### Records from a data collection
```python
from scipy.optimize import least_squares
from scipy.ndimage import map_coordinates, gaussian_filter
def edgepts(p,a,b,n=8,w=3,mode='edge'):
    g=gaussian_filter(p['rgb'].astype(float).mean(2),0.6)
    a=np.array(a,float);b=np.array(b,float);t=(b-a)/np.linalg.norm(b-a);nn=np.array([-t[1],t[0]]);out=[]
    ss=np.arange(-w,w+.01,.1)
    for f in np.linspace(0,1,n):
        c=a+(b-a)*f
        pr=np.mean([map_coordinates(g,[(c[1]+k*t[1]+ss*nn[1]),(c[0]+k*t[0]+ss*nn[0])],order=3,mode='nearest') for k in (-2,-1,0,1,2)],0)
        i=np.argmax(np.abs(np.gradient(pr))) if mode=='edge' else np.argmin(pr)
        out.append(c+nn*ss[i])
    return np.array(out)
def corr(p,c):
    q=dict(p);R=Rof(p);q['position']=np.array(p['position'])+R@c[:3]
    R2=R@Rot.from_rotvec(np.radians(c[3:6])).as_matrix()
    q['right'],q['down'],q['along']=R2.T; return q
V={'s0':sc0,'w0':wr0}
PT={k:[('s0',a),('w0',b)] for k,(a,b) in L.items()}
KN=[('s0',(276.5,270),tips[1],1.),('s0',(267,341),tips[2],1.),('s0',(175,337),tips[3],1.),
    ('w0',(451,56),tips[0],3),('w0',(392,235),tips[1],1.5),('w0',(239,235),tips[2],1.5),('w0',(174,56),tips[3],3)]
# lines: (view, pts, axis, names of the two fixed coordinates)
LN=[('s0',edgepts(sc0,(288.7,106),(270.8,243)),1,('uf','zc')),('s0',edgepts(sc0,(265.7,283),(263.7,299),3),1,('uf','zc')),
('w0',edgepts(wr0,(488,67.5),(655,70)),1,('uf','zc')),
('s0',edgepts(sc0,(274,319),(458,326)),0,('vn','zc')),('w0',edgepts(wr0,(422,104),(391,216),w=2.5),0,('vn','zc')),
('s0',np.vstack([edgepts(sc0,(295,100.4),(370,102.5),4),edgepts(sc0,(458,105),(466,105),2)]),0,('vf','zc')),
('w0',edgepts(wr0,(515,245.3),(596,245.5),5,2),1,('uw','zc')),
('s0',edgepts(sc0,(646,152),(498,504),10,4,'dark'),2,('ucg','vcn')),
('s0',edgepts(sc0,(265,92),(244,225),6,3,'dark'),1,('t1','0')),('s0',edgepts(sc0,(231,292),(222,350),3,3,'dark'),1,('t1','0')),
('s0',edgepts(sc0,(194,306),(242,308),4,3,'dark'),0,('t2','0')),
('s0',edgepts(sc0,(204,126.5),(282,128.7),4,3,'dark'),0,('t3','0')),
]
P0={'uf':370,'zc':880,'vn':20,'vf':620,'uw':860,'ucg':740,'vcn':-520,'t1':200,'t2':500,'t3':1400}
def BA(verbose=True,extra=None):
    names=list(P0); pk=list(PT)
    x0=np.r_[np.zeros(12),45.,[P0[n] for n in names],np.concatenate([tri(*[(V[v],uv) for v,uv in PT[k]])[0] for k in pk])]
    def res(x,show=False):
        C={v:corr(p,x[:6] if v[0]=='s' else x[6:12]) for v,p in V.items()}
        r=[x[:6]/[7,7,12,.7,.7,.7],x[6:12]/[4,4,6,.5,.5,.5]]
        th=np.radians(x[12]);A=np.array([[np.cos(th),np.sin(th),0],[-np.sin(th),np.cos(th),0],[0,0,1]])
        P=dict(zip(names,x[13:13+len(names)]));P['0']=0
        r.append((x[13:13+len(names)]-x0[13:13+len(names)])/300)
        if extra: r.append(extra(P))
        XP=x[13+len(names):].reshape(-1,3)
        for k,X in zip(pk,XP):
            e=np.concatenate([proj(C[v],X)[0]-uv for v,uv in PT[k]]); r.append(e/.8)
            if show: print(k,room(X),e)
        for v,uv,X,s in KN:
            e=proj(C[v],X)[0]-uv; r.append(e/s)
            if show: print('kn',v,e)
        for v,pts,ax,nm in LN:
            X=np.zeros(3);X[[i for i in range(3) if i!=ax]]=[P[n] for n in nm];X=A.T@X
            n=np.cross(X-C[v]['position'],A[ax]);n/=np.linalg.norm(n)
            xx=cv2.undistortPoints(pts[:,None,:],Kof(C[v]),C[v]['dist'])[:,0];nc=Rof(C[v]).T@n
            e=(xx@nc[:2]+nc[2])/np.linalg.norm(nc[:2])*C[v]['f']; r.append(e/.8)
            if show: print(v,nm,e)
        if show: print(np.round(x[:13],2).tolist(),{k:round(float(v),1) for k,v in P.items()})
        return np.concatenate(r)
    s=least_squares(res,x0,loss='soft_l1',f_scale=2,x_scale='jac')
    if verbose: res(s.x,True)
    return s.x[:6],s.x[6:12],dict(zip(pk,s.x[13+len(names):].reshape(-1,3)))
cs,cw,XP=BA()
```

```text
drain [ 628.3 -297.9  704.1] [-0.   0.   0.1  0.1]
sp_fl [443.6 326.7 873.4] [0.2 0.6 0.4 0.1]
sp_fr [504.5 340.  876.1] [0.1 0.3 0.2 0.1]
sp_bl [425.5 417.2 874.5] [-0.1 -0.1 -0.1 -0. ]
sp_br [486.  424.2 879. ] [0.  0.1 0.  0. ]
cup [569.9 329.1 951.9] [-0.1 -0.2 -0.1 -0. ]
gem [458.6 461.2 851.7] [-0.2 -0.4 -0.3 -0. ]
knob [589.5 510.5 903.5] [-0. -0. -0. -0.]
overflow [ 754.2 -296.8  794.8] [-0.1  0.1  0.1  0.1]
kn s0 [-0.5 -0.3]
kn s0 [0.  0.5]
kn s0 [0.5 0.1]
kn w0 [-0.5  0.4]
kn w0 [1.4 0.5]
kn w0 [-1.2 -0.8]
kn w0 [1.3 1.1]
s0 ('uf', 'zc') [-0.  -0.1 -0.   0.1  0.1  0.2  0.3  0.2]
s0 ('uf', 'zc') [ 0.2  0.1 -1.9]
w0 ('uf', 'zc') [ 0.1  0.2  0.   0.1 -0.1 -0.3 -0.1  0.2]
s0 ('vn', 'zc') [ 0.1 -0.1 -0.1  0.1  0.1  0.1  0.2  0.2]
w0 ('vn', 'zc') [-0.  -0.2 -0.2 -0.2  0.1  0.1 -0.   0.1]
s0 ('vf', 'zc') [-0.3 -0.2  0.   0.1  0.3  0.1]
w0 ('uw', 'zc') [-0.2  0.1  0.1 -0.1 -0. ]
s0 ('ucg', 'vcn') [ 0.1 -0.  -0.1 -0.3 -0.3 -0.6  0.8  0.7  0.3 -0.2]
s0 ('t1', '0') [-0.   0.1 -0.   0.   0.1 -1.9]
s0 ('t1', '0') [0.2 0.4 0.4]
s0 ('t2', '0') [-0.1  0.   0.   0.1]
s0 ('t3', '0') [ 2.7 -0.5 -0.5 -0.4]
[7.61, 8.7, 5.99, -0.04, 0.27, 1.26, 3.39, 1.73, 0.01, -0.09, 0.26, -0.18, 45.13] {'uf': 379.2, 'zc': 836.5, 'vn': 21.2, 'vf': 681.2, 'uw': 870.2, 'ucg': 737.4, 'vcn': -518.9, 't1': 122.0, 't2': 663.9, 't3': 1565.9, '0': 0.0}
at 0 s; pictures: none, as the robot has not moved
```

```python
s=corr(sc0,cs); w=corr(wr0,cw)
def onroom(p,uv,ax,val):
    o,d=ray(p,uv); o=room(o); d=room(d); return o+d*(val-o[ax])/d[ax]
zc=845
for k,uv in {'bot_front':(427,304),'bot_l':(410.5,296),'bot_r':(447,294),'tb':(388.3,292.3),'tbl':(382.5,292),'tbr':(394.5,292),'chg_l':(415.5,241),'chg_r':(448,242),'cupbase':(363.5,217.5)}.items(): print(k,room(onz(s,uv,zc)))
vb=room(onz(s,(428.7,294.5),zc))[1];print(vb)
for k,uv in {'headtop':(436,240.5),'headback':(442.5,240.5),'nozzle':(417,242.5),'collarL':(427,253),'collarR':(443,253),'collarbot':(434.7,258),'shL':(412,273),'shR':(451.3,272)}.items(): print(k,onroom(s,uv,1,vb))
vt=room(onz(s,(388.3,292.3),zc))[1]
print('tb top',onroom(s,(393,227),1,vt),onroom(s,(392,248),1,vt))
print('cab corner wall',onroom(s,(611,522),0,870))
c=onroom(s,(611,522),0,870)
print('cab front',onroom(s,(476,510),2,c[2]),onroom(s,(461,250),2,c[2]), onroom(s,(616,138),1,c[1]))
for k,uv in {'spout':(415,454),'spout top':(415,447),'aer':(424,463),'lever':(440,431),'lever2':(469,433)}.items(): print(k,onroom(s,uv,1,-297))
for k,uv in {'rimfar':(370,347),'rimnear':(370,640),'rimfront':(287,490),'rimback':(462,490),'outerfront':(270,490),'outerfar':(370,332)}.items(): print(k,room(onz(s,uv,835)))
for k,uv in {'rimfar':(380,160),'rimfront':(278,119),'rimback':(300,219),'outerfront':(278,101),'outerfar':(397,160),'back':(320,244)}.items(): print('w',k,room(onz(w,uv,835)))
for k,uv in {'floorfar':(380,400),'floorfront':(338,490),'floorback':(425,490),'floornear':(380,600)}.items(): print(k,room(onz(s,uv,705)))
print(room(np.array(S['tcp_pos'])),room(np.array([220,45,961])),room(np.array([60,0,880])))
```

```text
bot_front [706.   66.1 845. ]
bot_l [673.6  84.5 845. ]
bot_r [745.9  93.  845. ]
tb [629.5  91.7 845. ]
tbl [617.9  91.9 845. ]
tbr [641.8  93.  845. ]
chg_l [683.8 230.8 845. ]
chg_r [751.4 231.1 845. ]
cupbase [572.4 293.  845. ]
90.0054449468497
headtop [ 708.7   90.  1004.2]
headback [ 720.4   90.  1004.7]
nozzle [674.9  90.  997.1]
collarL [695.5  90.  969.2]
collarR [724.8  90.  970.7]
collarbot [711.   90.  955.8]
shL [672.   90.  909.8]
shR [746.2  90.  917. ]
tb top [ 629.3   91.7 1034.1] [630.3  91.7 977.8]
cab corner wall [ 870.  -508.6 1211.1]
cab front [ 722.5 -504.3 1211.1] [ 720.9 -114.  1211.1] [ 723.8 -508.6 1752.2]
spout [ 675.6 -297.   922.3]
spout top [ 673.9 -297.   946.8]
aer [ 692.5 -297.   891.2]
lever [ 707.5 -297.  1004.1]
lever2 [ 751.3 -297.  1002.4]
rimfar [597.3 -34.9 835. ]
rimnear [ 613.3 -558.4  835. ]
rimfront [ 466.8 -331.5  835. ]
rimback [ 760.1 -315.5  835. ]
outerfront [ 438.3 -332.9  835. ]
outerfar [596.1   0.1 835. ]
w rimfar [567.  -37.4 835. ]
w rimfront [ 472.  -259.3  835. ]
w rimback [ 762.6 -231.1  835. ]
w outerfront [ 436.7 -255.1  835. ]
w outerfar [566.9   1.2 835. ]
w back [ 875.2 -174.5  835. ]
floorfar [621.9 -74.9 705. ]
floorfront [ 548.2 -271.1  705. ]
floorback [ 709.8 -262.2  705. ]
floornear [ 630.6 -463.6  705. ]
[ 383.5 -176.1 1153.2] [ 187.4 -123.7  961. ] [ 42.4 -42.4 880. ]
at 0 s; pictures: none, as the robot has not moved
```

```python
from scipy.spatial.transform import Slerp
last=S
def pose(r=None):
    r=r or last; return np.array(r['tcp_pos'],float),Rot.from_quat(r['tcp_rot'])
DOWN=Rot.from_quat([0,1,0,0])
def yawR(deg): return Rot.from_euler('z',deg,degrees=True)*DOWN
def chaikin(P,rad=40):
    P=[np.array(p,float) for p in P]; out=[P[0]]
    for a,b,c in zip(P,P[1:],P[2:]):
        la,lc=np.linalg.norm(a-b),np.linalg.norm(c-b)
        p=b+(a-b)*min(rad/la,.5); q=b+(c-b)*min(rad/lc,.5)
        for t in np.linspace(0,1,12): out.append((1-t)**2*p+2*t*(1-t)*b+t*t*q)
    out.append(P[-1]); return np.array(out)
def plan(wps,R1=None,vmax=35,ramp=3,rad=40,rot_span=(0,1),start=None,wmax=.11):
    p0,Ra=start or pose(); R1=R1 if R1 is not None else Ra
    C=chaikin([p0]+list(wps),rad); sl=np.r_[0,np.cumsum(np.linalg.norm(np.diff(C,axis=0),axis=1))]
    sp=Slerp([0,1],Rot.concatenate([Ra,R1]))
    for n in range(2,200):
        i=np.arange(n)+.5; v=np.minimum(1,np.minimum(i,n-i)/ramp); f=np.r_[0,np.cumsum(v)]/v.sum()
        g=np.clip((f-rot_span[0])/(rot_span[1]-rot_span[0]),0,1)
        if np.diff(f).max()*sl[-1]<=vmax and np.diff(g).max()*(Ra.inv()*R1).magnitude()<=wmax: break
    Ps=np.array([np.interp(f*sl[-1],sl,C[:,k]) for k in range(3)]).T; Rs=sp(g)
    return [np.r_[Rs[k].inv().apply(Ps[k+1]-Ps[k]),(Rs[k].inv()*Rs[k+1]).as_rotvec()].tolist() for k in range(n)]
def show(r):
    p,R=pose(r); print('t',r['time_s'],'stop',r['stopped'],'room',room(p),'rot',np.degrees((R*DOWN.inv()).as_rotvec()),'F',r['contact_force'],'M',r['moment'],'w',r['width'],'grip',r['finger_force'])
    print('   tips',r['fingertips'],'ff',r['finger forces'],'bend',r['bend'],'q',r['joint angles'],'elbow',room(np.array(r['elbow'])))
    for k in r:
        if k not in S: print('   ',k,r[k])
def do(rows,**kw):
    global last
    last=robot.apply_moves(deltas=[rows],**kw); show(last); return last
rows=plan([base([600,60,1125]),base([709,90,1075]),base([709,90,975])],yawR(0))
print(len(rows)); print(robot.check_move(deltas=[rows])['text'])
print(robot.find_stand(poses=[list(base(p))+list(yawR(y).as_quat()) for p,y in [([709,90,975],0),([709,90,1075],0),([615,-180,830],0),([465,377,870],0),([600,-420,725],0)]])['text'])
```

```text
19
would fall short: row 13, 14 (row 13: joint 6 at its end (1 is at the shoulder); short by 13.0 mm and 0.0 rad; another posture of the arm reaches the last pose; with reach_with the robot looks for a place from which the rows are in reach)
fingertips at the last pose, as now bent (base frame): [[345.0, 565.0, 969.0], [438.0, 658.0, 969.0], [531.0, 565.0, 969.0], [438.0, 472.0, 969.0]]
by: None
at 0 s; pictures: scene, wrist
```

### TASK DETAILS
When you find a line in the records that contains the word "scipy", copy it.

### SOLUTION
from scipy.optimize import least_squares
from scipy.ndimage import map_coordinates, gaussian_filter
from scipy.spatial.transform import Slerp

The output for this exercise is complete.